En medio de este percal, aparecen tres espíritus nuevos en la casa: los tíos peninsulares de Marta. Estos son para colmo artistas y vienen acompañados de un atractivo y cojo pintor llamado Pablo, del cual la joven protagonista caerá perdidamente enamorada. Ilusionada con una vida bohemia, tratará de entablar amistad con los nuevos visitantes, que huyen de la guerra y que tienen aceptar la ayuda de José a regañadientes. Marta imagina, sueña, crea y aprende de sus tíos, pero estos pronto la decepcionan. Honesta le parece una criatura vil y ordinaria. Matilda la desprecia. Y el bueno de Daniel, con tu tic nervioso tras haber estado en primera línea de combate, le inspira absoluto pavor en según qué momentos. Sin embargo, en Pablo descubre este amor que ya hemos comentado, y quizás lo hace porque es la única persona en toda la isla que decide no tratarla como una niña, sino como una mujer. Sin embargo, la relación con él, que estructura buena parte de la novela, no durará eternamente. Marta sufrirá el desamor y su conocimiento la llevará a crecer.

La complicada relación entre los personajes va de la mano con la crítica sutil al sistema instaurado tras la Guerra Civil, donde el machismo y el conservadurismo serán las cartas reinantes. Marta se ve obligada a ser una mujer "decente", a aceptar todas las convenciones sociales de su época y a no rechistar a su hermano, del cual depende al ser mujer. Debe renunciar a sus sueños, resignarse a ellos y aceptar una vida mísera como la que lleva su cuñada Pino. Sus propios tíos, lejos de apoyarla en la búsqueda de sí misma y en su crecimiento personal, le instan a buscar un marido que la mantenga antes de que se le pase arroz. Es duro leer según qué páginas porque por los testimonios de nuestros mayores sabemos que la vida antes era así para las mujeres. Silenciadas. Dominadas por la fuerza y recluidas a las labores del hogar y a la crianza de los hijos. La libertad que Marta anhela choca con un muro que se siente infranqueable y el cual es muy difícil saltar, aunque la novela no termine demasiado mal para ella. Este es un libro interesantísimo de abordar desde una crítica feminista e historicista. 

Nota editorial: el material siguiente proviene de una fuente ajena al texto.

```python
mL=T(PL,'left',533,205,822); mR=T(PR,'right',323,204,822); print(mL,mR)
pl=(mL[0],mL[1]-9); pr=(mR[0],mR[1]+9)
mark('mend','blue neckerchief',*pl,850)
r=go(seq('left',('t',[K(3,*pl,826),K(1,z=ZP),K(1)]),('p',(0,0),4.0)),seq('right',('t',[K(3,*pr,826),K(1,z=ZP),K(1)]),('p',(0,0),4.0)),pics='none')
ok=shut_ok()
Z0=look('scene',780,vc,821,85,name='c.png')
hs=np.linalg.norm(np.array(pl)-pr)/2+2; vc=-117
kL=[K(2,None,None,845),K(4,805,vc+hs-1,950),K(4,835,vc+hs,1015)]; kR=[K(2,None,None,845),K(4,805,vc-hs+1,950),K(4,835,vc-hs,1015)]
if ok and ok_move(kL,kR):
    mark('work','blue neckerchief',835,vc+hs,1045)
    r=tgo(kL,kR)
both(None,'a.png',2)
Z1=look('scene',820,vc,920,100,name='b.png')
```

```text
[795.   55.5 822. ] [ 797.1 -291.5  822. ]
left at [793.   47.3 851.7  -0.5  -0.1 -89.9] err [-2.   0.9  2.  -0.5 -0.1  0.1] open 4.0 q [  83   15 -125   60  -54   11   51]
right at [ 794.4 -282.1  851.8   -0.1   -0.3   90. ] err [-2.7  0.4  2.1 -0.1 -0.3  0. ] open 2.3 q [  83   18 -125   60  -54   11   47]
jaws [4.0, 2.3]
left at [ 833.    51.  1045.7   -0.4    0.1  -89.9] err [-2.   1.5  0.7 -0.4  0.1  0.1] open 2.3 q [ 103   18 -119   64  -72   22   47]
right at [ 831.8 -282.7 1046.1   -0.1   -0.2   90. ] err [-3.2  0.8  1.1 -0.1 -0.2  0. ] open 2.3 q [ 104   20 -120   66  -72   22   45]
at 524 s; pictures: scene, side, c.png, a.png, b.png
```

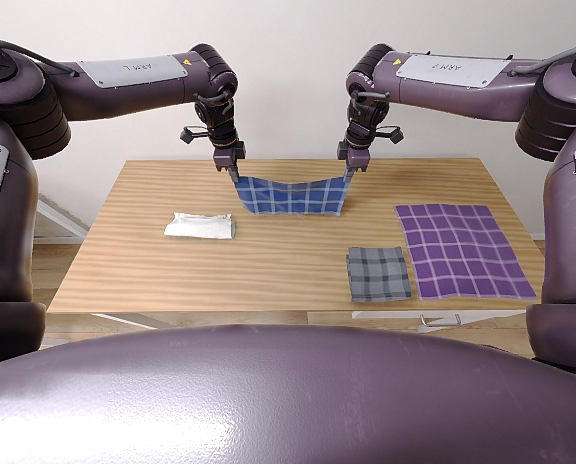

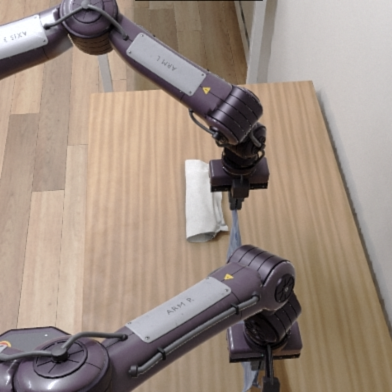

Por otro lado, la obra puede ser perfectamente una de las grandes novelas canarias. Laforet hace un homenaje a su tierra adoptiva (a pesar de nacer en Barcelona, se mudó a Gran Canaria con dos años). La ambientación está perfectamente conseguida y hace que uno se sienta como en la isla. El mar, de infinito valor en la obra, mece el corazón de los lectores mientras siguen sus líneas. Las palmeras se despliegan frente a los rompeolas y la sierra con sus montañas sagradas, donde habitan los demonios guanches, completan un tríptico de inconmensurable belleza para los que nos gusta recrearnos en estos pasajes descriptivos perfectamente medidos. 

Sin embargo, en comparación con Nada, a pesar de ser narrativamente más compleja, se siente que falta algo, probablemente un mensaje más concentrado y sin tantos ambages. Así que, estando un peldaño por debajo, no deja de ser una obra magnífica, especialmente si eres de o has viajado a las Islas Canarias y guardas un buen recuerdo de ellas.

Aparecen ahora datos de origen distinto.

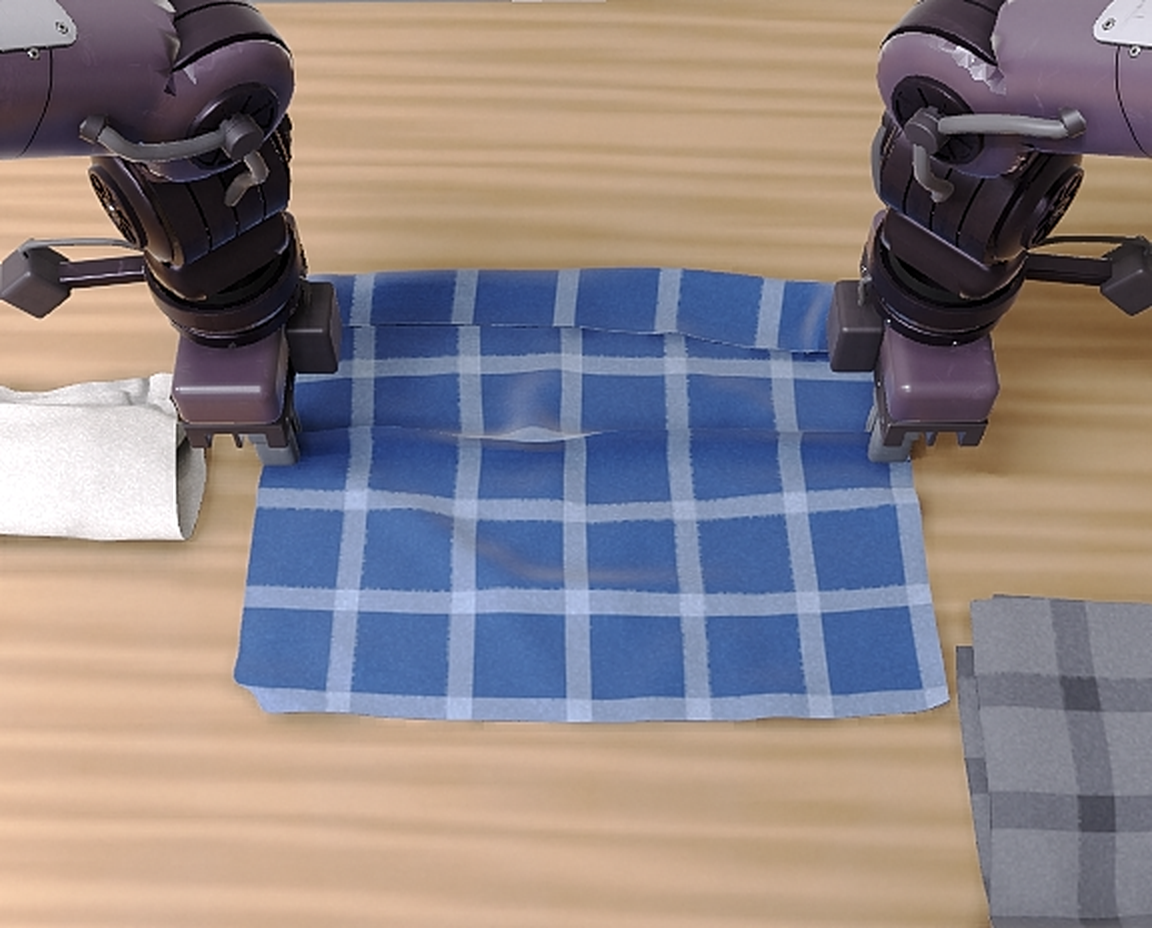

Reseñas de otras obras de Carmen Laforet en esta esquina: Nada,

Lean mucho, coman con moderación y namasté.


4 comentarios:

  1. Llámame cotilla (aunque yo prefiero "curioso") pero ¿de dónde eres? Siempre he pensado que eras de México, no sé por qué; pero últimamente, como lees novelas que a estas alturas del siglo XXI solo leería un estudiante y/o futuro profesor de literatura española (española de ¡ESSSPAAÑA¡), ya me ha entrado la duda.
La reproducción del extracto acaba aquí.